No merecía ser una puta.

 

Hace un tiempo escuché una canción, “Merichane” se llama. Es una canción de Zahara que habla sobre cómo puedes ser una “puta” ante los ojos de todo el mundo siendo en realidad una persona que intenta sobrevivir. El nombre de la canción es como llamaban en su pueblo a “la puta” y dice que tenía solo 12 años la primera vez que la llamaron así a ella. ¿Qué puede hacer una niña de 12 años para merecer que la llamen así? ¿Qué merecía yo cuando me pasó a mí?

Esta canción me removió un montón de recuerdos que no sabía que tenía bloqueados, cientos de momentos en que sentí vergüenza (que sigo sintiendo al recordar) en vez de la rabia que merecen.

Comencé a desarrollar los pechos pronto, así que en mi barrio me pusieron un mote (que por absoluta vergüenza no puedo reproducir) al respecto. Parece que mis tetas, unas tetas de niña de 12 años, eran demasiado grandes y puntiagudas para los ojos de los niños que empezaban a tocarse y las niñas que empezaban a sentir la rivalidad entre mujeres que mamamos desde que nacemos. A raíz de eso, cada vez que miraba a un chico, que besaba a alguno o que simplemente hablaba de besar a uno… ¡Confirmado! ¿Qué podía ser si no una “suelta” con esas tetas y la fama que tiene?

Los rumores eran parte de mi vida cotidiana. Llegaba un momento que era imposible desmentirlos todos, sólo aquellos en que los chicos implicados se apresuraban a aclarar que antes pagarían que haber quedado conmigo después de clase o algo peor. Para sorpresa de nadie hoy en día aclararé que aquellos que daban las explicaciones más ágiles eran los mismos que me enviaban SMS por las noches diciendo lo bonita que era y las ganas que tenían de verme a solas. 

Pasaban los años y las injusticias crecían con el tamaño de mis caderas. Compañeros que se tomaban licencias que nadie le daba y no te dejaban más remedio que reír, fingir que no te importaba, porque ¿qué podías hacer entonces? Si te quejabas eras una exagerada, si lo acusabas se podía inventar cualquier otra cosa que “justificase” que te metiera mano debajo de la mesa y, a fin de cuentas, ¿a quién iban a creer? 

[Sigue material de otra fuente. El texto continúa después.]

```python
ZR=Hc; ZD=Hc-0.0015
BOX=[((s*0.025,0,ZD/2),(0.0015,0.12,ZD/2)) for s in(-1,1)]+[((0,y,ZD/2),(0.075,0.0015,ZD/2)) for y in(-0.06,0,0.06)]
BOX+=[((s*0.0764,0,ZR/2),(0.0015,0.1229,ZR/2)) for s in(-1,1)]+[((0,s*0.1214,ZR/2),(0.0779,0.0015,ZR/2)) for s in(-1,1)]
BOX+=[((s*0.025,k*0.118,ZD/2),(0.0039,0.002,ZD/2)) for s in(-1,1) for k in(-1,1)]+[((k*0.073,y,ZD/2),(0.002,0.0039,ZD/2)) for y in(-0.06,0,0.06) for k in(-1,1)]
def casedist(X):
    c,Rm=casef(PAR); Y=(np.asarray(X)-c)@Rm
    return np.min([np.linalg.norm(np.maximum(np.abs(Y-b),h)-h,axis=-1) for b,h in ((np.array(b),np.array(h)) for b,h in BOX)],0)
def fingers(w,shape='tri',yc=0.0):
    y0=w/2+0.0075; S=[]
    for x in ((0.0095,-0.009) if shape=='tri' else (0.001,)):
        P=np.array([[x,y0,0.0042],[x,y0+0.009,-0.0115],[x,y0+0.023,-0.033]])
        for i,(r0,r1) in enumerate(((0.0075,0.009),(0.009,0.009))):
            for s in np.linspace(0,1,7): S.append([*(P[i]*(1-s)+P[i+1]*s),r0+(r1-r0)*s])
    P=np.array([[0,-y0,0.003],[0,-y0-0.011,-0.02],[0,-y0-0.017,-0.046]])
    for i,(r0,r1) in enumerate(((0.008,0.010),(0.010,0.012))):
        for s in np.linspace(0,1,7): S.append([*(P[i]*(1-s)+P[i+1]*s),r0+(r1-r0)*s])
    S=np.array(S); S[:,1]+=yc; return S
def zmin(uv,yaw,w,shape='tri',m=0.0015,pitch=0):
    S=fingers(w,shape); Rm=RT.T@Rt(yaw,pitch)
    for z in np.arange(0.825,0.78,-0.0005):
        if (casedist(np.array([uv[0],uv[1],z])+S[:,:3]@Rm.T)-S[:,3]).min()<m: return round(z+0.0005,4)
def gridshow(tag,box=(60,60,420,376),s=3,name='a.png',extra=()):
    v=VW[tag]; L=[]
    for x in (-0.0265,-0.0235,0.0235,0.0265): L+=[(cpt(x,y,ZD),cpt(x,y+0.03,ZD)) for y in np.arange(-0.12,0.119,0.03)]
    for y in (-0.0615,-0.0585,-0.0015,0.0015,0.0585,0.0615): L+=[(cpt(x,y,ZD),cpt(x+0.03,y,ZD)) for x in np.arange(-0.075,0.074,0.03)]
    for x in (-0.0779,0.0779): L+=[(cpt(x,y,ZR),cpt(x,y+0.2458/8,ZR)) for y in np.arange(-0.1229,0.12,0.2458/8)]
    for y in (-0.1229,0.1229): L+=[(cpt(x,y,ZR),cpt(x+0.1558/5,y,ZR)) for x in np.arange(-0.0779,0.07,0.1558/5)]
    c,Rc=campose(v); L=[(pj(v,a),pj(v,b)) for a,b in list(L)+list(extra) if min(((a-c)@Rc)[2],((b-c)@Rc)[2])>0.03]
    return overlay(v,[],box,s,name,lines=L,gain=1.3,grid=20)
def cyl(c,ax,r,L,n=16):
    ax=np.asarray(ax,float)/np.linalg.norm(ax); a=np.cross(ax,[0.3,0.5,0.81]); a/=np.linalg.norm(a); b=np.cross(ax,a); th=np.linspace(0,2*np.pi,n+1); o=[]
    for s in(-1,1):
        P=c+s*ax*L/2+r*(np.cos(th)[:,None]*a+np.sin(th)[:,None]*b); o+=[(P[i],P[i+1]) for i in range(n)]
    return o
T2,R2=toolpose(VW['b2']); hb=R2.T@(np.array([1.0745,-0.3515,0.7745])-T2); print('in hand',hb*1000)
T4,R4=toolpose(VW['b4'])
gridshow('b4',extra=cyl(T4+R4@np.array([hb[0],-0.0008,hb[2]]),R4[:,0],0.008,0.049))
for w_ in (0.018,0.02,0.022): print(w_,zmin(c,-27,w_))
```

Y así, amigas, fue como creé una parte de mis traumas sexuales y de autoestima. ¿Cómo iba a saber entonces qué podía hacer y qué no sin ser una puta? ¿Cuándo podría desnudarme? ¿Cuándo expresar deseo, placer o algo referente a mi vida privada sin sentir que traiciono a mi familia, que soy una cualquiera o que me estoy degradando como mujer? 

Diría que gracias a Dios, pero no, en realidad gracias a la terapia y a leer artículos feministas, a escuchar canciones como la de Zahara entendí que nada de lo que me había pasado fue culpa mía, que no me merecía todo aquello, que tengo derecho a gozar, a desear y a disfrutar sin ser juzgada.

Ahora solo puedo pensar en todas las niñas de mi entorno (hijas, sobrinas, amigas…) que se acercan peligrosamente a esa edad tan cruel; hoy, que los sustitutos de quienes pintaban las paredes de mi barrio con tiza haciendo dibujos de mis tetas tienen teléfonos con cámara para difundir la imagen real, que tienen acceso a pornografía dura y, por su corta edad, entienden que es lo que “hay que hacer”, que se comparten bulos, vídeos y rumores un millón de veces más rápido que entonces… Siento miedo por ellas, siento rabia… Pero sobre todo miedo.

 

Al menos hoy tendrán a una adulta atenta, dispuesta a hablar sin tapujos, apoyar, denunciar o lo que sea necesario para que esto no ocurra más. No tenían derecho a convertir aquella niña inocente en la puta del barrio cuando en casa aún jugaba con muñecas y buscaba tesoros escondidos en la arena de la playa.